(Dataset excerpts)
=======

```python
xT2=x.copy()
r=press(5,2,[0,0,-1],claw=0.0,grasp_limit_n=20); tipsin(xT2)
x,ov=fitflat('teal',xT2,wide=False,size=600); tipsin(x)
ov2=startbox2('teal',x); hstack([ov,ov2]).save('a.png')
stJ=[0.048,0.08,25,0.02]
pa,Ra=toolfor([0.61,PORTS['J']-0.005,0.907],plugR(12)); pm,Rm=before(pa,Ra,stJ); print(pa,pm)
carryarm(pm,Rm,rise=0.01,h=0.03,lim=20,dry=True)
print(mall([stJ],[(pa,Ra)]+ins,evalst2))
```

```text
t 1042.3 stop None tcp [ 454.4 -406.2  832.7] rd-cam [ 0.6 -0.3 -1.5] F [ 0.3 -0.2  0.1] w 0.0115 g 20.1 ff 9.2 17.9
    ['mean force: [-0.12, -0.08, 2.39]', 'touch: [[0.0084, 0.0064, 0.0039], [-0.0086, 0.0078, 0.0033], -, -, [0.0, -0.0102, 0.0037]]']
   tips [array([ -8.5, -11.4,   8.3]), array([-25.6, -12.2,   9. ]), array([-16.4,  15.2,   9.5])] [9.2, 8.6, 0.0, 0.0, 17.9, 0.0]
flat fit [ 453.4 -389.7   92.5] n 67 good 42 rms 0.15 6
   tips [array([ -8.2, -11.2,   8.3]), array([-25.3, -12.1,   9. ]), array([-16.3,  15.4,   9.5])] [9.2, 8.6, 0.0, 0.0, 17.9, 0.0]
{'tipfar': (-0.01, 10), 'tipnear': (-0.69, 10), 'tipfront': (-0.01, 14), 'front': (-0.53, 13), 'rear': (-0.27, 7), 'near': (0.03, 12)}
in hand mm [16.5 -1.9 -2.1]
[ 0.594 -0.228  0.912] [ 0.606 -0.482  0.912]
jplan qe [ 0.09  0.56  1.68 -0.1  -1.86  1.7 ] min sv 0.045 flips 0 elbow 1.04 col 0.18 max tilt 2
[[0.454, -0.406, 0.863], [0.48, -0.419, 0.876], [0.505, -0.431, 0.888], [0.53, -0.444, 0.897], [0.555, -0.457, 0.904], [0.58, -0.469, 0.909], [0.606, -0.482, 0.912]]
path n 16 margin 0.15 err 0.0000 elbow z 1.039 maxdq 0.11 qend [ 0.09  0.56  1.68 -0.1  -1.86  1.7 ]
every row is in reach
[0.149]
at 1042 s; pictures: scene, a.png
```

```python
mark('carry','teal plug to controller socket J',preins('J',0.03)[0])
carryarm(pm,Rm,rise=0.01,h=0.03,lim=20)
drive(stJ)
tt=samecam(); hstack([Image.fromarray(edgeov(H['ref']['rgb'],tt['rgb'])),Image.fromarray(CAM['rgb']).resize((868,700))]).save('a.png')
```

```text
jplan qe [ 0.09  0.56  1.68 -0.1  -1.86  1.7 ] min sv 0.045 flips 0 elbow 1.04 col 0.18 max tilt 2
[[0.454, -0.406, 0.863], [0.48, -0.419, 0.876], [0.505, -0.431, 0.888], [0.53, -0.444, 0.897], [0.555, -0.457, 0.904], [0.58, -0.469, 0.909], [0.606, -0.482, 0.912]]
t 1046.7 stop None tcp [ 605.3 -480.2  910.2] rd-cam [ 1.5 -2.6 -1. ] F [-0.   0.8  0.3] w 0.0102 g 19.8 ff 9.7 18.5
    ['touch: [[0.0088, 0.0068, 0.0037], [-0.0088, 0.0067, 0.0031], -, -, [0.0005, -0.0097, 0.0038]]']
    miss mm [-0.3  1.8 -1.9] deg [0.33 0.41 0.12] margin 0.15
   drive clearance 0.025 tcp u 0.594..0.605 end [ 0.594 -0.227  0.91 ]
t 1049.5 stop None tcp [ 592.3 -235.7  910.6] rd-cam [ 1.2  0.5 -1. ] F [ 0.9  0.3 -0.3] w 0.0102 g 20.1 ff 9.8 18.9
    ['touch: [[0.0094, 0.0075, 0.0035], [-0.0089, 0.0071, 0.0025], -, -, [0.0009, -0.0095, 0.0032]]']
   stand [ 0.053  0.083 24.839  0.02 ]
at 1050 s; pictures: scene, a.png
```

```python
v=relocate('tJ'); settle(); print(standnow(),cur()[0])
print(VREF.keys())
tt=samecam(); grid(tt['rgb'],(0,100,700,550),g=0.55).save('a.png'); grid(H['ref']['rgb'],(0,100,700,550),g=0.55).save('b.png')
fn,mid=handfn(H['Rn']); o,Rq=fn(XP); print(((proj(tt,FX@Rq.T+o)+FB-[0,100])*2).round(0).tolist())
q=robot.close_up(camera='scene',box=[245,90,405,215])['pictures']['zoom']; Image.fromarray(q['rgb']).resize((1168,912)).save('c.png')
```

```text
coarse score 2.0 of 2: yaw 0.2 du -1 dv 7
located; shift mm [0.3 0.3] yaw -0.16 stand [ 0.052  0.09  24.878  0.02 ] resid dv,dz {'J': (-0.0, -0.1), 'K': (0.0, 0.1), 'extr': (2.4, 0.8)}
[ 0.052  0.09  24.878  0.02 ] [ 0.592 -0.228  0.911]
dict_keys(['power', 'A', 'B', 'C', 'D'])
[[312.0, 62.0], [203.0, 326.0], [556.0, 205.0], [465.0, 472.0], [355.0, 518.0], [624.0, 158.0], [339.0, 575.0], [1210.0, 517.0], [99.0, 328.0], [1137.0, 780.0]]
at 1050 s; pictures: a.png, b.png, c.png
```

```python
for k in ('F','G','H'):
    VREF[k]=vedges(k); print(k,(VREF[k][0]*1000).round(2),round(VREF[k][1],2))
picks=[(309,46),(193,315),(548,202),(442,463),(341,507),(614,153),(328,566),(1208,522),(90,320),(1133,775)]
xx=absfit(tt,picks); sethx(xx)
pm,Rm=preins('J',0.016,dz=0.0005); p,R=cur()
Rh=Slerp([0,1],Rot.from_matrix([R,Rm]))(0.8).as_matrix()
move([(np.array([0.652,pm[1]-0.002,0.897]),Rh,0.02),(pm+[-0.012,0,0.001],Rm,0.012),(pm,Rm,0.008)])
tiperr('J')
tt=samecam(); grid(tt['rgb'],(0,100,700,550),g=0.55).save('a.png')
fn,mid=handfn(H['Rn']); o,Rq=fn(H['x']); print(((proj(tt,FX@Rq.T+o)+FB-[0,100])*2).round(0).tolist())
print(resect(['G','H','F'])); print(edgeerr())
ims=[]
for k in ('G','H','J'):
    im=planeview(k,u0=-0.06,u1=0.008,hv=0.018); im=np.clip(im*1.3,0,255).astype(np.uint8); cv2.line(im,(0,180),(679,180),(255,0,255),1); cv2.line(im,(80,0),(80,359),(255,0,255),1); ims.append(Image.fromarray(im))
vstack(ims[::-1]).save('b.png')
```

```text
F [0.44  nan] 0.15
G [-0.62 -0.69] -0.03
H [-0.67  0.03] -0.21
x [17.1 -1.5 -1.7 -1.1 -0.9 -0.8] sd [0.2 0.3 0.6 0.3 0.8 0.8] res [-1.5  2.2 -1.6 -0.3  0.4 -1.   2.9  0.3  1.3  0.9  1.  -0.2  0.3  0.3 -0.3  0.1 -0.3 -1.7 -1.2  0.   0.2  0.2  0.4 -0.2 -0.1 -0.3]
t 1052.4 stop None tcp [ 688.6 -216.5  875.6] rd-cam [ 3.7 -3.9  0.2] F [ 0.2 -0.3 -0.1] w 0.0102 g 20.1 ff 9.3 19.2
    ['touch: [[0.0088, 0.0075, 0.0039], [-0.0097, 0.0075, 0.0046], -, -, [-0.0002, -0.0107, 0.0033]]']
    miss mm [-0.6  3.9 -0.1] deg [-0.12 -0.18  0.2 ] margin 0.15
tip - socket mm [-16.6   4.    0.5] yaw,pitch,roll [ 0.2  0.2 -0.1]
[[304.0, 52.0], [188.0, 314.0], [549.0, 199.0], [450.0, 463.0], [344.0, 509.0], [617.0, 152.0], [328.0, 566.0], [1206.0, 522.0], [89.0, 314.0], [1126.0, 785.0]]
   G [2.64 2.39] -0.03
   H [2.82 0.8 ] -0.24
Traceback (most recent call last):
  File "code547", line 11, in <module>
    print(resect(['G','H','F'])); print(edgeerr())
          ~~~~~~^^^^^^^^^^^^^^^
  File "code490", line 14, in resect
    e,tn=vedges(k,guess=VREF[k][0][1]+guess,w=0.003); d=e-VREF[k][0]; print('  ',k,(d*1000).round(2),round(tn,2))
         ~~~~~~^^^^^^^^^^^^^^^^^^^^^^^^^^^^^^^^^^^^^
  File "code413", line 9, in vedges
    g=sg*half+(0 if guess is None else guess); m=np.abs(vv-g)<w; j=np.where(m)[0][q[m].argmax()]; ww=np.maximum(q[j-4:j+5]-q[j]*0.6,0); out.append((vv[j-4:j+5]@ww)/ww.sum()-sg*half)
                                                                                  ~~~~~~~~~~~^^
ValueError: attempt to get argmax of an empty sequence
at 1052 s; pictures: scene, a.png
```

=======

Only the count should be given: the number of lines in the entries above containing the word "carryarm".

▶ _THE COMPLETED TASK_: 2